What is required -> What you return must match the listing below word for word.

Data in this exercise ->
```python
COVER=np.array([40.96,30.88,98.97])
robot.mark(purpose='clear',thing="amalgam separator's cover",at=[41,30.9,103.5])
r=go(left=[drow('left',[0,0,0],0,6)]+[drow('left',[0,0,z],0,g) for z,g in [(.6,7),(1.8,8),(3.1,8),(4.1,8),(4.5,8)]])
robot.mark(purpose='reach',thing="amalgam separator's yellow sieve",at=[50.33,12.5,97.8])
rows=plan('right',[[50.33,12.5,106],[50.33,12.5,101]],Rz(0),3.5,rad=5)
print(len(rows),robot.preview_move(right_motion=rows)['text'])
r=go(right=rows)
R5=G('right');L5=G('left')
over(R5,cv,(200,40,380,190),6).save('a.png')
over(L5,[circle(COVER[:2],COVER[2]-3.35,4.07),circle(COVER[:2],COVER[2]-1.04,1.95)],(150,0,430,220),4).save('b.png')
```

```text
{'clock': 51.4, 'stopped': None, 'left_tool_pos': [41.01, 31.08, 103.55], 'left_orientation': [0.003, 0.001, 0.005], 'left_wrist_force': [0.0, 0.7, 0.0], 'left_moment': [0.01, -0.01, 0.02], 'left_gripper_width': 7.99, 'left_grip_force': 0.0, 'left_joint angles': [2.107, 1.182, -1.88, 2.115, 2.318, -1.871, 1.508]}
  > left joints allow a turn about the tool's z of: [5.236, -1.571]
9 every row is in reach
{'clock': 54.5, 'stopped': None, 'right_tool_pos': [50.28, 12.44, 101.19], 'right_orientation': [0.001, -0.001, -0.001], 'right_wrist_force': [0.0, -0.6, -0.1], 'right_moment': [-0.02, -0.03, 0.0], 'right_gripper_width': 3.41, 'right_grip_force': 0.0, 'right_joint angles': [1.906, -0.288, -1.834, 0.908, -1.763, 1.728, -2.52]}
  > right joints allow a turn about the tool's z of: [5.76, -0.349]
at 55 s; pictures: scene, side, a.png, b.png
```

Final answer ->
```python
COVER=np.array([40.96,30.88,98.97])
robot.mark(purpose='clear',thing="amalgam separator's cover",at=[41,30.9,103.5])
r=go(left=[drow('left',[0,0,0],0,6)]+[drow('left',[0,0,z],0,g) for z,g in [(.6,7),(1.8,8),(3.1,8),(4.1,8),(4.5,8)]])
robot.mark(purpose='reach',thing="amalgam separator's yellow sieve",at=[50.33,12.5,97.8])
rows=plan('right',[[50.33,12.5,106],[50.33,12.5,101]],Rz(0),3.5,rad=5)
print(len(rows),robot.preview_move(right_motion=rows)['text'])
r=go(right=rows)
R5=G('right');L5=G('left')
over(R5,cv,(200,40,380,190),6).save('a.png')
over(L5,[circle(COVER[:2],COVER[2]-3.35,4.07),circle(COVER[:2],COVER[2]-1.04,1.95)],(150,0,430,220),4).save('b.png')
```

```text
{'clock': 51.4, 'stopped': None, 'left_tool_pos': [41.01, 31.08, 103.55], 'left_orientation': [0.003, 0.001, 0.005], 'left_wrist_force': [0.0, 0.7, 0.0], 'left_moment': [0.01, -0.01, 0.02], 'left_gripper_width': 7.99, 'left_grip_force': 0.0, 'left_joint angles': [2.107, 1.182, -1.88, 2.115, 2.318, -1.871, 1.508]}
  > left joints allow a turn about the tool's z of: [5.236, -1.571]
9 every row is in reach
{'clock': 54.5, 'stopped': None, 'right_tool_pos': [50.28, 12.44, 101.19], 'right_orientation': [0.001, -0.001, -0.001], 'right_wrist_force': [0.0, -0.6, -0.1], 'right_moment': [-0.02, -0.03, 0.0], 'right_gripper_width': 3.41, 'right_grip_force': 0.0, 'right_joint angles': [1.906, -0.288, -1.834, 0.908, -1.763, 1.728, -2.52]}
  > right joints allow a turn about the tool's z of: [5.76, -0.349]
at 55 s; pictures: scene, side, a.png, b.png
```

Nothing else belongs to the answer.